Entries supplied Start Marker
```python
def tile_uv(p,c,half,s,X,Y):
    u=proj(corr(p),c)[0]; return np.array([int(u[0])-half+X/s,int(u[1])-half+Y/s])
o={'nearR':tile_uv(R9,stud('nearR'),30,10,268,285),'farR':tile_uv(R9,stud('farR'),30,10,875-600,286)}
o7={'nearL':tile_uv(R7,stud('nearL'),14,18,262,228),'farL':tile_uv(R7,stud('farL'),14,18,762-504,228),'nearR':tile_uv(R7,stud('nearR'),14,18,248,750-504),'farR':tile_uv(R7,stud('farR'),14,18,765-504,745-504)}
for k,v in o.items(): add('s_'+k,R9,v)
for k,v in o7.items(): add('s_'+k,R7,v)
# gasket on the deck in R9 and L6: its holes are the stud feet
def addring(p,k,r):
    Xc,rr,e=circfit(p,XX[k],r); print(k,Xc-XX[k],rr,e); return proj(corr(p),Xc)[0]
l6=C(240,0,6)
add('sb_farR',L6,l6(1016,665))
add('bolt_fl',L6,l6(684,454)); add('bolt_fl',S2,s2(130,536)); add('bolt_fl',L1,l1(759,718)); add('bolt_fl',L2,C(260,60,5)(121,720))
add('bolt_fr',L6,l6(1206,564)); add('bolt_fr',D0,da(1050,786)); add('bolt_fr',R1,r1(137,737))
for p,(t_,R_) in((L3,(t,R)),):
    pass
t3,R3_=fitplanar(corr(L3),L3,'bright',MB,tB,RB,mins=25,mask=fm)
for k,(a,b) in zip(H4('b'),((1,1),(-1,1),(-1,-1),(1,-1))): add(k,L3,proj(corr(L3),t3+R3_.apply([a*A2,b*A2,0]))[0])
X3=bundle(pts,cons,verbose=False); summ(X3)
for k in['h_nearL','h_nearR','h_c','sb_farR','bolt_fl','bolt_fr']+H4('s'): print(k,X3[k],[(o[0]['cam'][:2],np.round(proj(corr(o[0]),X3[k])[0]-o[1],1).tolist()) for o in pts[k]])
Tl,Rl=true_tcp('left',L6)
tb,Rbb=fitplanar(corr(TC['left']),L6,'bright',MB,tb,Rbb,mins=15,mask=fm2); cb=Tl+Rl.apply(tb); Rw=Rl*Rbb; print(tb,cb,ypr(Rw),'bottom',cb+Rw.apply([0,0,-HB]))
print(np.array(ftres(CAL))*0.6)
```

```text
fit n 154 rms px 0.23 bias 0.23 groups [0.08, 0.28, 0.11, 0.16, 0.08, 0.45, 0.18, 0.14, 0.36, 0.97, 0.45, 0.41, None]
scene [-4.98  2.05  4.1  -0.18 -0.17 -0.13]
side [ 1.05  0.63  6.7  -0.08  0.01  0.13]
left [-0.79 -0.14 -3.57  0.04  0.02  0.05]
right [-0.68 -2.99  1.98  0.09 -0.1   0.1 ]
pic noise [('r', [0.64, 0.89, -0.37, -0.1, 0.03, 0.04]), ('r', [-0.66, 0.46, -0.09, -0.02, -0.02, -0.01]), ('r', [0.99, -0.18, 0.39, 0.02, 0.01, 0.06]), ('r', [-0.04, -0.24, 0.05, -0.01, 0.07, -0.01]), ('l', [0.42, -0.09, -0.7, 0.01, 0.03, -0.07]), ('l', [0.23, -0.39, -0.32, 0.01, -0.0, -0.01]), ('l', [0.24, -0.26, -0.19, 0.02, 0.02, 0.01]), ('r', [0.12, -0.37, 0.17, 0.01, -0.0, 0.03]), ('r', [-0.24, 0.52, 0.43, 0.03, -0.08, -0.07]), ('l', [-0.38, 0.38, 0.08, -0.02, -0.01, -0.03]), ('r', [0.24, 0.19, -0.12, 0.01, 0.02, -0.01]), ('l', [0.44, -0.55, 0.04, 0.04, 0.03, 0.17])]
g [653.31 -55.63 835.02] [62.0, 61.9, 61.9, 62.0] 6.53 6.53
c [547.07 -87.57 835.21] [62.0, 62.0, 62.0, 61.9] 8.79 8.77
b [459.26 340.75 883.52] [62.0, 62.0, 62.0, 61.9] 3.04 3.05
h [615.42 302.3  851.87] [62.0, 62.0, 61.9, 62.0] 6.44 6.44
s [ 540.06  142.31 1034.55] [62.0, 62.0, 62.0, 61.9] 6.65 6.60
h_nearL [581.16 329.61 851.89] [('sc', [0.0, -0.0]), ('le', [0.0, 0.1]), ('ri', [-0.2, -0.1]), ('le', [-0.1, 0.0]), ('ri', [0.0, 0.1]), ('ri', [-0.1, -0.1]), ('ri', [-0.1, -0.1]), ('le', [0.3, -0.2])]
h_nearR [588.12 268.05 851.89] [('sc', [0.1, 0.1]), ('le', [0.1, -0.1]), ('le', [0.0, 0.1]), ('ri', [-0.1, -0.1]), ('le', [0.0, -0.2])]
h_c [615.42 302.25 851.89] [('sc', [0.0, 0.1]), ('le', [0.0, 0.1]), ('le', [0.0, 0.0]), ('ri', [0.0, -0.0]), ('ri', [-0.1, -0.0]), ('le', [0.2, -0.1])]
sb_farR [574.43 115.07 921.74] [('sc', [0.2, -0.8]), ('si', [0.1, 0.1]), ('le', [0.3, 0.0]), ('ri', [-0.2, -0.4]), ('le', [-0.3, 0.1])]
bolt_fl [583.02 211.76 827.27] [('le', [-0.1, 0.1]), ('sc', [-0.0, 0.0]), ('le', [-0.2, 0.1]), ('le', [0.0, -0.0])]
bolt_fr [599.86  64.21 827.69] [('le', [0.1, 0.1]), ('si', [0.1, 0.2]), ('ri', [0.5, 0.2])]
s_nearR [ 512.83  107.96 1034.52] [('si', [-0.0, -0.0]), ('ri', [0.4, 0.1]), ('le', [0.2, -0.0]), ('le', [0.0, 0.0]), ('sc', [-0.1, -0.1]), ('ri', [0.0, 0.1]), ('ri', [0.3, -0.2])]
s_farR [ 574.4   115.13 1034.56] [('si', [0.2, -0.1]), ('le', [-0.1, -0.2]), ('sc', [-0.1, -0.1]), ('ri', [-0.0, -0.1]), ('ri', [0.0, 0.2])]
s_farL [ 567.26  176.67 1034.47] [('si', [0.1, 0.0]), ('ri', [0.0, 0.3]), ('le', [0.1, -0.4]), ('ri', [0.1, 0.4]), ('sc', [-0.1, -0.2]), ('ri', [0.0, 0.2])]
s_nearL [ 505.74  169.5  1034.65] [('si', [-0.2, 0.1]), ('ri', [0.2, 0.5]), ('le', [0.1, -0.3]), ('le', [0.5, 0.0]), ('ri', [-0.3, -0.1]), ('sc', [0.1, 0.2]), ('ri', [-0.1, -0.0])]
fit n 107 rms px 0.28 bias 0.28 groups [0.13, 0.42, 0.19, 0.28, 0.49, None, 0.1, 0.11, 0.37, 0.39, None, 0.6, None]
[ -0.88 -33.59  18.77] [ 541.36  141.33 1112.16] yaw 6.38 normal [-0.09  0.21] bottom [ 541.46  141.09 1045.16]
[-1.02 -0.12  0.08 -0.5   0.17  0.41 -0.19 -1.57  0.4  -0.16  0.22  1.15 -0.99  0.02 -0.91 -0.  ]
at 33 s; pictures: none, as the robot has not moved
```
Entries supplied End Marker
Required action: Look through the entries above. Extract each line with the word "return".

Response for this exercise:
    u=proj(corr(p),c)[0]; return np.array([int(u[0])-half+X/s,int(u[1])-half+Y/s])
    Xc,rr,e=circfit(p,XX[k],r); print(k,Xc-XX[k],rr,e); return proj(corr(p),Xc)[0]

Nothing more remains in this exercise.